Cenâb-ı hak Necm sûresi 32.âyette; “O iyiler, ufak kusur ve günahlardan olmasa da, büyük günahlardan, aşikâr hayasızlıklardan kaçınırlar. Senin Rabbinin mağfireti boldur. O sizi topraktan yaratırken ve siz annelerinizin karınlarında döl halinde iken mayanızın ne olduğunu gayet iyi bilir. Öyleyse kendinizi temize çıkarmayın, övünüp durmayın. Çünkü kimin Allah’ı daha çok sayıp O’na karşı gelmekten sakındığını O pek iyi bilmektedir.” buyurmaktadır.
Kâinat şehr-i muhteşemini; göz kamaştırıcı bir saray, bir villa olarak yaratıp insanoğlunun emrine veren Allah (cc), insanı o sarayın bir sultanı, bir halifesi, bir şerefli misafiri olarak yaratmıştır. Onu paha biçilmez kıymet ve değerde uzuvlar ve latifelerle donatmıştır. Onun bu takdir ve ikramlar karşısında Allah’a karşı saygıda kusur etmesi hoş karşılanabilir mi?
İnsan, bir defaya mahsus gönderildiği şu dünyada, sevgi, şefkât ve merhametle insanları kucaklayıp hoş görerek, âhiret hayatı adına yatırım yapmalı, sırlı anahtar olan kelime-i şehâdetle ebedî hayâtın kapısını aralaması gerekmektedir.
Ruh derinliği ve gönül zenginliğinin kaynağı bulunan Kur’an-ı Mûciz-ül Beyan ve Sünnet-i Seniyye denizine dalgıçlar gibi dalması, cennet bahçesinde kuşlar gibi uçar hâle gelmesi ve bunu vicdanında duyması gerekmez mi?
Bunca dünya zorluklarına katlanan insanoğlunun arzu ve istekleri hiç bitmeyecektir. Çünkü o, ebed yurdu için yaratılmıştır. Ebed diyarını, cennet ve Cemâlullâh’ı da isteyecektir. Onun içindir ki insan, bu arzu ve isteklerine ulaşabilmesi için iman etmesi, imanın gereği olarak ameli sâlih işlemesi, bu uğurda her türlü imkânlarını, kâbiliyetlerini seferber etmesi ve fedâkarlıkta bulunması gerekir.
Bunun için de insanın, her şeyden evvel hâlis bir niyetle, acz, zaaf ve fakrını itirafta bulunarak, ibâdet ve taatte samimâne Allah’a teveccüh etmesi gerekmektedir.
Allah (cc), îman, ibâdet, Allah yolunda hizmet, namaz, oruç, zekât, karşılığında cennet vaat ederken, dünya adına hiçbir ücret istememektedir.

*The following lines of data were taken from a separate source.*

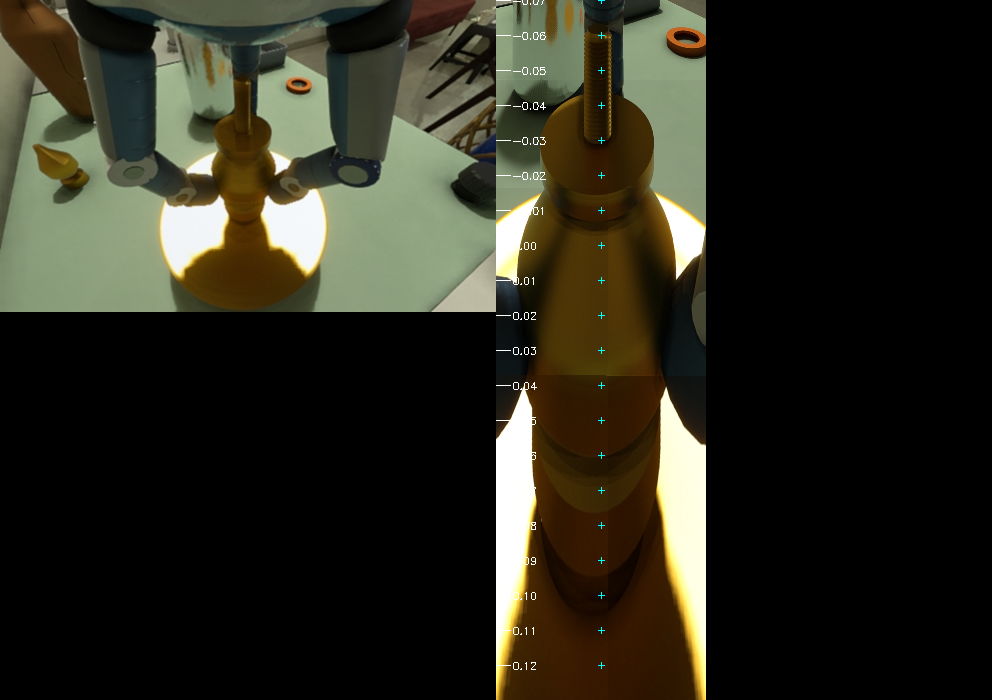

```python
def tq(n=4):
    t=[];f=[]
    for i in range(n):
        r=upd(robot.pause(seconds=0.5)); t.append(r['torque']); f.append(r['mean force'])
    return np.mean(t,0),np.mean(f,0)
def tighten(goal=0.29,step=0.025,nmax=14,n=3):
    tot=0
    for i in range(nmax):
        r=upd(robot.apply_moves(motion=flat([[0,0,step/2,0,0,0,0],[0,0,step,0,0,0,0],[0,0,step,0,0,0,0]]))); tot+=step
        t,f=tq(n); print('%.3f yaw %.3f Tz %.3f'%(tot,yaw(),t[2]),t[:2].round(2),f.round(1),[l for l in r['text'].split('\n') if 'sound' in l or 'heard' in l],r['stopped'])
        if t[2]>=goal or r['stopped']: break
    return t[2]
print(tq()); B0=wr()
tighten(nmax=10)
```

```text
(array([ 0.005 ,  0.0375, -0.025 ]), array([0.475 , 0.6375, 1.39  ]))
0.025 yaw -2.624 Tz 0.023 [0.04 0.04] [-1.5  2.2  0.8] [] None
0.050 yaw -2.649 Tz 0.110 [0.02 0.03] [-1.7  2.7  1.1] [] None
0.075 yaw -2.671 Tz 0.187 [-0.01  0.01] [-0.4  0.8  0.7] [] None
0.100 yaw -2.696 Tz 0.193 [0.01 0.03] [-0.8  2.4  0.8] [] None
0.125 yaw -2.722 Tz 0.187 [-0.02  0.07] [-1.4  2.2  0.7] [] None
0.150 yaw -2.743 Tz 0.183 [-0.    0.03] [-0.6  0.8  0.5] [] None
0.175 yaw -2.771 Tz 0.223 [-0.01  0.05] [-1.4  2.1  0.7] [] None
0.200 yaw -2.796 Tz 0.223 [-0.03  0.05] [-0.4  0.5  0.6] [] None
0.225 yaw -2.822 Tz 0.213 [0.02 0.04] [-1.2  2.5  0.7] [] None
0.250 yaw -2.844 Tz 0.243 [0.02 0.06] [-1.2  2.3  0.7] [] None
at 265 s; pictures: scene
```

Kaldı ki, orucu sağlığın yerinde ise tutman, zekâtı imkânın yeterli ise vermen, haccı, yol emniyetin, maddî imkân ve sağlık durumun müsait ise yerine getirmen emredilmektedir.
Bütün bu emirler, hâlis bir niyetle yerine getirildiği takdirde, hayatı tatlandırır, renklendirir, vicdana itminan, mutluluk ve huzur verir. Aynı zamanda ebedî saadetin kazanılmasına, cennet kapılarının açılmasına vesile olacaktır.

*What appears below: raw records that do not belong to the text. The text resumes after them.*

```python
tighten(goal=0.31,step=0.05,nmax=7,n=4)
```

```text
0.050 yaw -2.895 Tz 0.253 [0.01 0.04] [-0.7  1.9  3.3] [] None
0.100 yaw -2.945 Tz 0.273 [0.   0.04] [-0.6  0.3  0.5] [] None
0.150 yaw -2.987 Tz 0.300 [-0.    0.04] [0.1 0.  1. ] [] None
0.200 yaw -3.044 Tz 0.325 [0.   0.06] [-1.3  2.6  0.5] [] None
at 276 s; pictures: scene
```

Hucurat sûresi 8.âyette; “Ama Allah size imanı sevdirdi ve onu kalplerinizde güzelleştirdi; inkârdan, fâsıklıktan ve isyandan ise sizi iğrendirdi. İşte Allah’tan bir lütuf ve nimet olarak doğru yolda yürüyenler onlardır. Allah her şeyi hakkıyla bilir, tam hüküm ve hikmet sahibidir.” buyrulmaktadır.
Ey insan! Sen de biliyorsun ki, dünya fâni, burada durdurmuyorlar. Cebrî bir sevkiyat var. Ölümle dünya hayatı kapanıyor. Uğruna canımızı ortaya koyduğumuz her şey senden ayrılıyor.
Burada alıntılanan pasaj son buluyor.